Guest seminar, Gabriella Wallentin, PhD student at IMK, Karlsruhe Institute for Technology


Date: Tuesday 21 March 2023

Time: 11.15 – 11.45

Location: C609 Rossbysalen, MISU, Svante Arrhenius väg 16C, 6th floor

Titel: Simulating Arctic Mixed-phase Multilayer Clouds using ICON: Microphysical Sensitivities


Multilayer clouds (MLCs), defined as individual, vertically overlapping clouds, are frequently occurring worldwide but have been far less studied than single layered clouds. Earlier studies have suggested a clear abundance of MLCs in the Arctic compared with the rest of the world and with data from the MOSAiC campaign in 2019-2020 we have classified multilayered clouds at a 52% frequency of occurrence. The microphysical interaction between these cloud layers is expected to be complicated, such as the seeder- feeder mechanism, and we thus employ a model to further investigate these clouds.

Cases from the MOCCHA campaign in 2018 as well as the MOSAiC campaign in 2019-2020 have been selected for MLC occurrences. These cloud systems vary from vertically distinct layers with no potential of seeding (subsaturated layer of >3km) to a doubly layered system within the boundary layer with frequent seeding events.
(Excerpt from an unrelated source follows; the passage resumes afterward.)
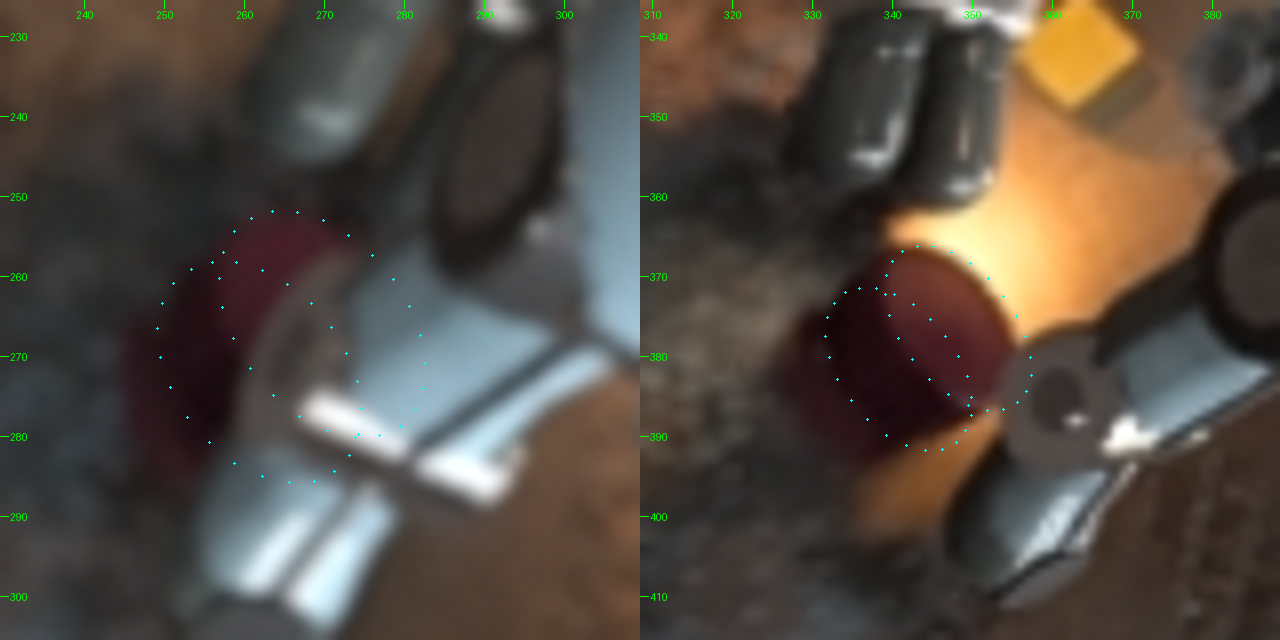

The structure of the former can be simulated at a coarse grid spacing, provided appropriate initial conditions and aerosol concentration, whilst the latter is highly dependent on initial and boundary conditions, resolution, and parameterisation for the boundary layer.

Together with an analysis of the measurements on board of the ships, the ICON (ICOsahedral Non-hydrostatic) model was deployed. The simulations are run with refined nests down to 75 meters horizontal grid spacing in ICON-LEM. Initial and boundary data are supplied by both ICON Global and IFS. As the Arctic aerosol contribution is yet to be parameterised, we are further making use of the prognostic aerosol module ART (Aerosol and Reactive Trace gases) developed by KIT, set up specifically for cloud condensation nuclei activation for sea salt and sulfate.

Various sensitivity experiments have been performed on these case studies including (i) sensitivity to microphysical parameters, such as CCN and INP parameterisation and concentration, (ii) sensitivity to horizontal and vertical resolution as well as (iii) initial and boundary condition impacts on resolving the cloud layers. Furthermore, the aerosol concentration has been scaled, in the existing parameterisations in ICON, to represent the measurements on site as well as prognostically run using ICON-ART.

Preliminary results on the modelled multilayer cloud system highlight a high dependency on the initial and boundary data quality as well as domain resolution while the microphysics have a smaller impact on the formation and detailed structure of the multilayer cloud system.